EA announced yesterday that they're shutting down Visceral, the studio behind the Dead Space series and an upcoming single-player Star Wars game. As part of this unfortunate announcement, EA also revealed that the Star Wars game would be moved over to a different studio, with the implication being that it would no longer be a single-player, story-driven experience.
"It has become clear that to deliver an experience that players will want to come back to and enjoy for a long time to come, we needed to pivot the design," EA's Executive Vice President Patrick Söderlund wrote in a statement. "We will maintain the stunning visuals, authenticity in the Star Wars universe, and focus on bringing a Star Wars story to life. Importantly, we are shifting the game to be a broader experience that allows for more variety and player agency, leaning into the capabilities of our Frostbite engine and reimagining central elements of the game to give players a Star Wars adventure of greater depth and breadth to explore."
After this announcement many on Twitter began discussing how this move was emblematic of a shift away from single-player games altogether, and that the profits to be gained from online-focused releases complete with microtransactions and DLC would soon greatly overshadow the development of offline games. After all, why would publishers seek to invest in single-player games if the alternative could make them so much money?
From top-to-bottom EA is a company that specializes in games that can continue to make them money until their next iteration rolls around. Their EA Sports titles carry Ultimate Team modes, which blend sports management with a collectible card game, while many of their other franchises are competitive multiplayer games designed to have great replay value and room for further DLC / microtransactions. In hindsight, that they were even looking to deliver a single-player Star Wars experience in the first place was surprising, when you consider the various other bank-busting directions the Star Wars IP could be taken.
But I ask myself, while wearing a Bowser-themed knitted cardigan and holding onto my Yoshi plushy: if single-player games are dying, then why have I woken up in a cold sweat in the middle of the night for the past seven days, in anxious anticipation of being able to dress Mario up as a chef?

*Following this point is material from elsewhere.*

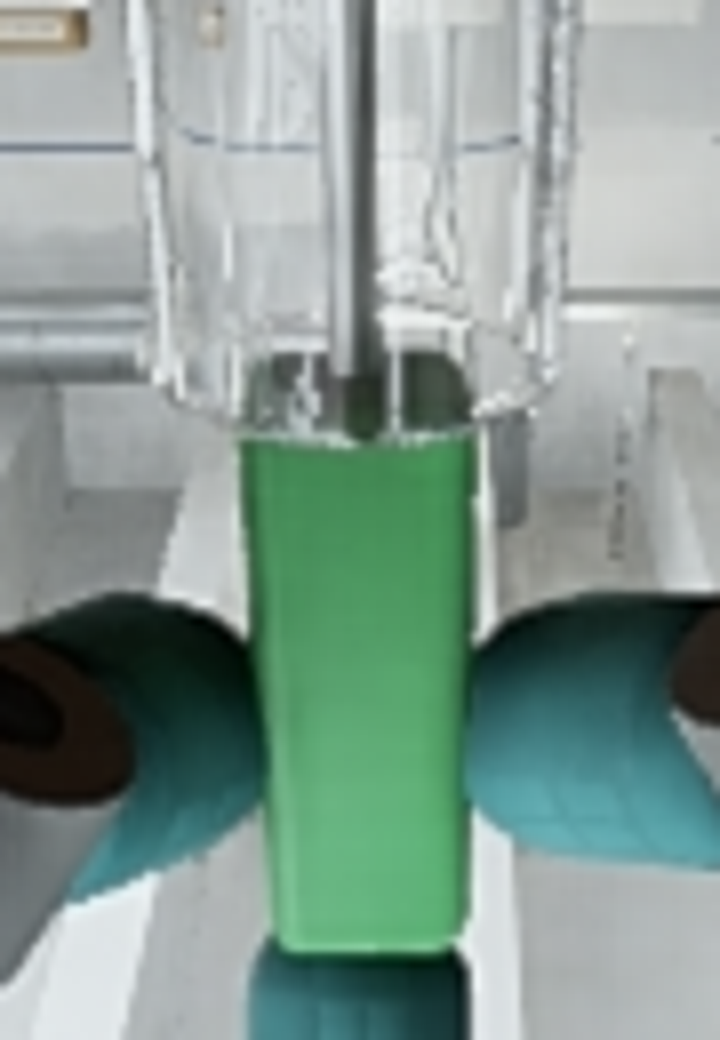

Making your bed and then complaining when you have to lie in it
Though I'm being slightly facetious by referencing Super Mario Odyssey given Nintendo's pedigree (obviously not every publisher can expect to draw in Mario numbers), in many respects triple-A publishers struggle to break even with single-player games because of a problem that they've helped to create, and one which Nintendo has never replicated — an unassailable level of over-expectation in regards to the numbers that single-player games should supposedly achieve.
It's clear that the budgets allocated to [single-player games] routinely don't match up with the end result.
We're routinely told how games are so much more expensive to make now, hence the high rate of failure for single-player games that aren't conducive to the peddling of microtransactions and copious amounts of DLC. However, we'll then see yet another game in which photo-realistic visuals and dollar signs are pushed to the forefront of their presentation, perpetuating a belief that bloated budgets are a requirement for story-driven games. The fervor surrounding Super Mario Odyssey and the praise received by many other single-player games this year shows that there's a significant audience for offline games, but it's clear that the budgets allocated for them routinely don't match up with the end result.
The counter-argument to this is simple: "But with the new technology required to create modern video games, it's difficult to lower budgets." However, this has been disproved by the recent Hellblade: Senua's Sacrifice, with Ninja Theory able to push out a game that still looked gorgeous on a budget that ensured it would break even if it sold just 200,000 units. "We're taking our work on Hellblade as an opportunity to question the way the games industry has always done things," Ninja Theory's Dominic Matthews said in a developer diary (via GamesIndustry.biz). "To see if there's a better way, a more streamlined way. To create amazing quality on a smaller budget."
Replicating Hellblade's development process across different properties would obviously require work, and its incredibly achievable targets wouldn't be manageable across every franchise. However, it's clear that the current business model of forcing money into a single-player game and then being disappointed when it doesn't pull in Skyrim sales isn't working. This has been indicated on numerous occasions in the past, with this year's Resident Evil 7 achieving the third most successful launch in the franchise's history but then falling short of the company's optimistic 4 million sales target, before being given yet another bullish goal of 10 million cumulative sales across its lifetime (Resident Evil 5 still hasn't hit this mark after 8 years and various re-releases).
It's clear that this approach needs to change, and this doesn't simply mean inserting microtransactions into games where they're not necessary. Though the prioritization of blockbuster, online-focused games is difficult to argue against, the speculation that these will become the only games developed by triple-A publishers such as EA is difficult to get on board with, when you consider just how quickly ideas grow stagnant in this industry. If every major publisher begins churning out Destiny-esque cash cows, it won't be long before the money well dries up; these are short-term solutions to a long-term problem. With that being said, despite all this hysteria single-player games aren't going to die a lonely, miserable death — but both their budgets and sales expectations need to be lowered if they're going to remain healthy.